Я пошел на свой пост на крыше с чувством глубокого отвращения и ярости. Участвуя в подобных событиях, человек, мне кажется, имеет право чувствовать себя чем-то вроде исторической личности, ибо в определенном смысле он творит историю. Но на деле этого не происходит, ибо в исторические минуты всегда берут верх детали низменного порядка. Во время боев, я никогда не делал правильного «анализа» положения, что так хорошо удавалось журналистам, сидевшим в сотнях миль отсюда. Я думал прежде всего не о справедливости или несправедливости этой злосчастной междоусобицы, но о неудобствах и скуке сидения день и ночь на дурацкой крыше, о голоде, мучившем все больше и больше – никто из нас не ел как следует с понедельника. Я не переставал думать о том, что как только это безобразие здесь кончится, надо как можно быстрее отправляться на фронт. Я был взбешен. Проведя сто пятнадцать дней на фронте, я приехал в Барселону с единственной мечтой хотя бы немного отдохнуть, воспользоваться комфортом городской жизни. А вместе этого я проводил свое время сидя на крыше, напротив гвардейцев, которым вся эта музыка надоела так же, как и мне, которые то и дело приветственно махали, заверяя, что и они «рабочие» (они говорили это, рассчитывая, что я не буду в них стрелять), но которые, получив приказ, несомненно открыли бы по мне огонь. Может быть, на наших глазах делалась история, но мы этого не ощущали. Все вокруг нас скорее напоминало скверное время на фронте, когда людей было мало и каждому приходилось выстаивать долгие часы на карауле. Ни о каком героизме не могло быть и речи. Нужно было стоять на посту, томиться от скуки, едва не падая с ног от усталости, потеряв всякий интерес к происходящему.

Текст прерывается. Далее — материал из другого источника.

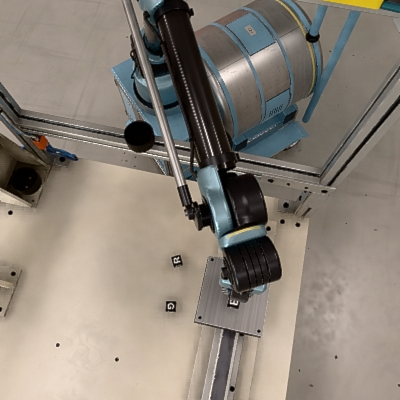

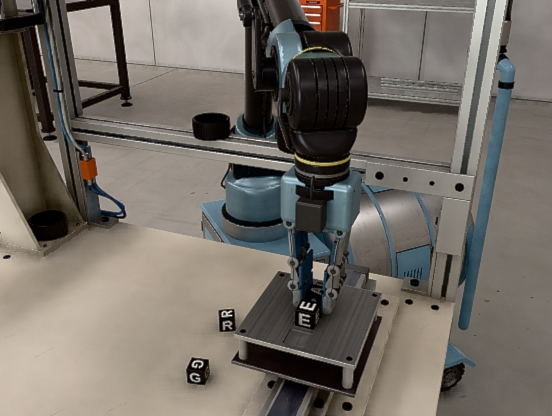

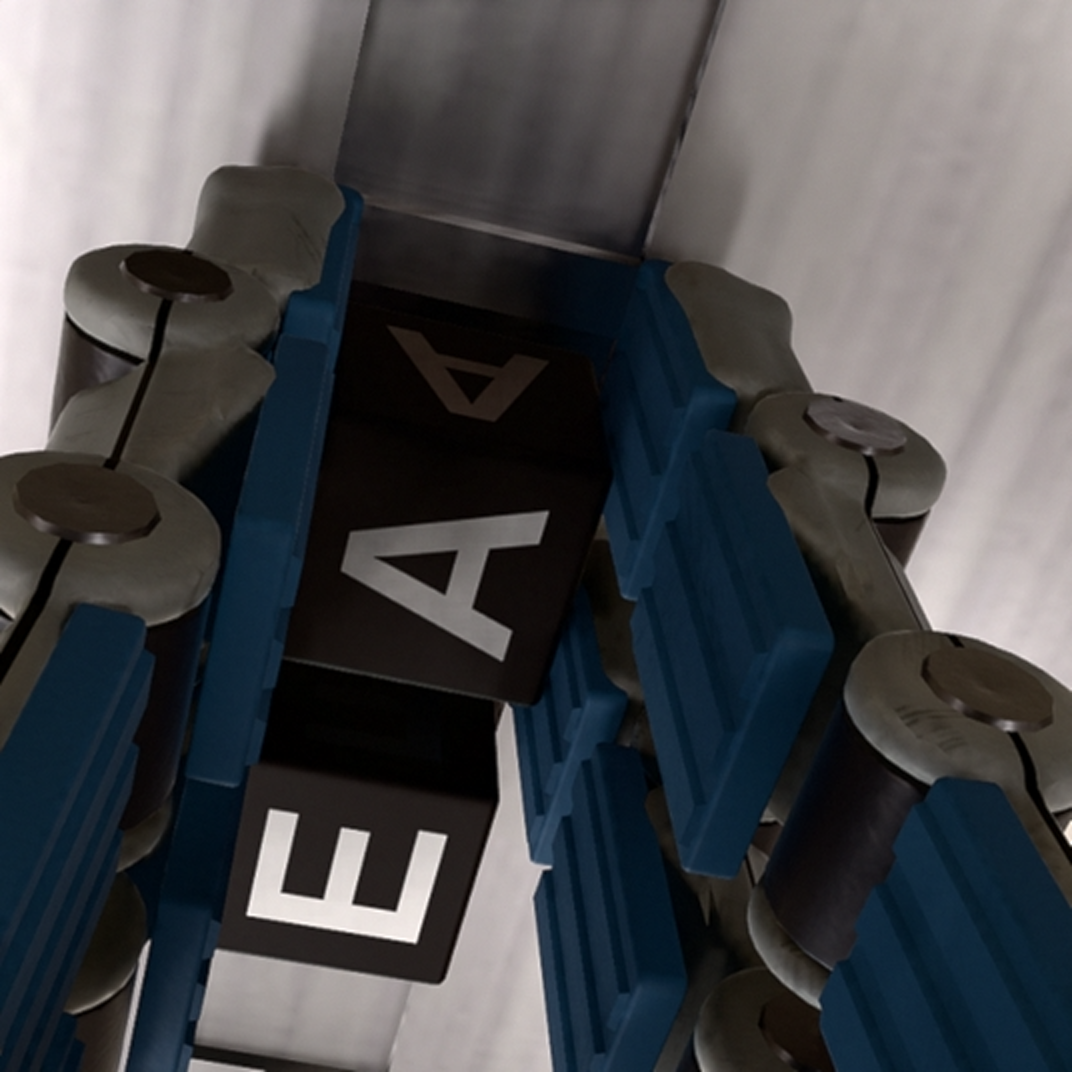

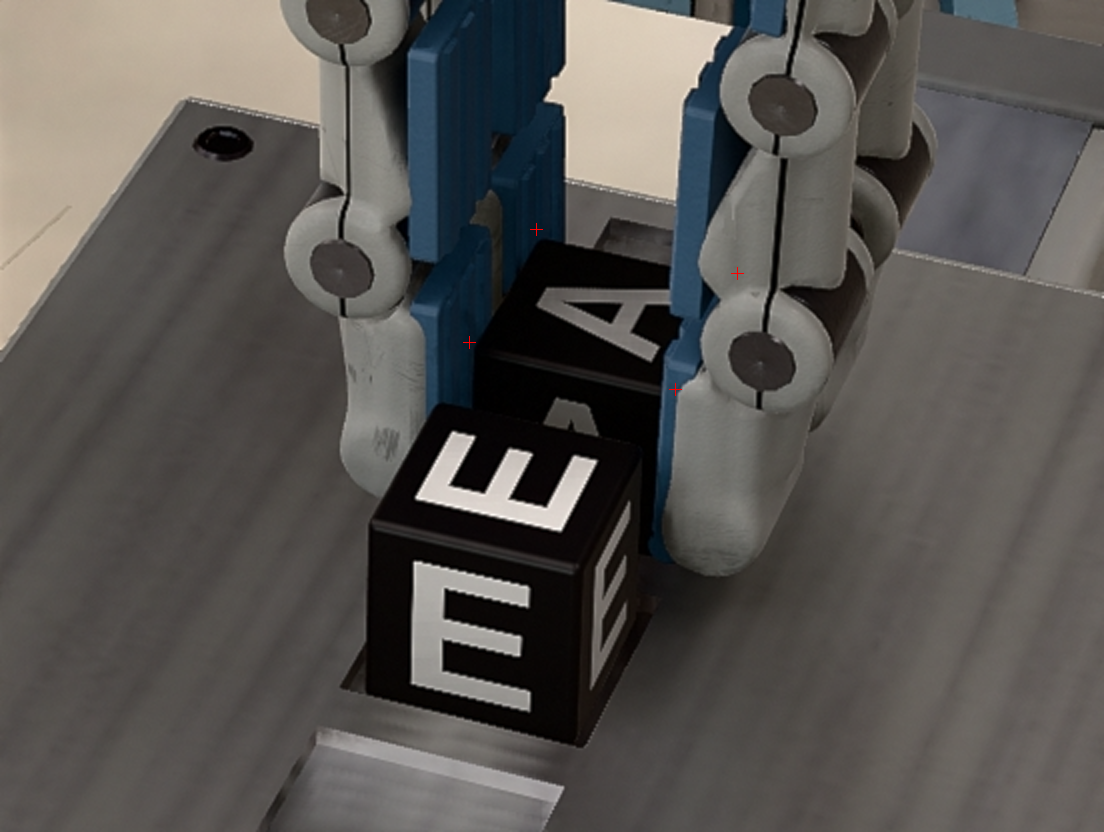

В гостинице, разношерстные обитатели которой не осмеливались носа высунуть на улицу, воцарилась кошмарная атмосфера подозрительности. Всюду бродили шпиономаны, видевшие в каждом человеке агента коммунистов, троцкистов, анархистов, и еще Бог весть кого. Русский агенть, толстяк, хватал за пуговицу иностранных беженцев и внушительно разъяснял, что все эти события – ничто иное, как анархистский заговор. Я разглядывал его с некоторым интересом, ибо впервые (если не считать журналистов) мне довелось увидеть человека, профессией которого было распространение лжи. Что-то отвратительное было в этой пародии на элегантную жизнь, которая продолжалась за спущенными шторами, под грохот винтовочной стрельбы. В большую столовую как-то залетела пуля. Она пробила окно и отколола кусочек мрамора от колонны, поэтому теперь все обедали в темной задней комнате, где всегда не хватало столиков. Меньше стало и официантов, – часть из них была членами C.N.T. и бастовала, – временно решив расстаться со своими крахмальными манишками. Но еда по прежнему разносилась очень церемонно, хотя есть, по существу, было нечего. В этот четверг главным блюдом за обедом были сардины – по одной сардинке на человека. Уже несколько дней в гостинице не было хлеба, иссякал даже запас вина, поэтому мы пили все более и более старые вина, по все более и более высокой цене. Недостаток продовольствия ощущался и несколько дней после окончания боев. Я помню, что три дня подряд мы с женой завтракали маленьким козьим сыром без хлеба, не заливая ничем. Вдоволь было только апельсинов. Их в большом количестве принесли в гостиницу французские шоферы. Этих свирепо выглядевших парней сопровождали несколько испанских красоток и здоровенный грузчик в черной блузе. В любое другое время заносчивый метрдотель сделал бы все, чтобы досадить шоферам, а скорее всего вообще не пустил бы их в отель, но теперь они пользовались большой популярностью, ибо в отличие от нас, имели свой запас хлеба, а мы его у них клянчили.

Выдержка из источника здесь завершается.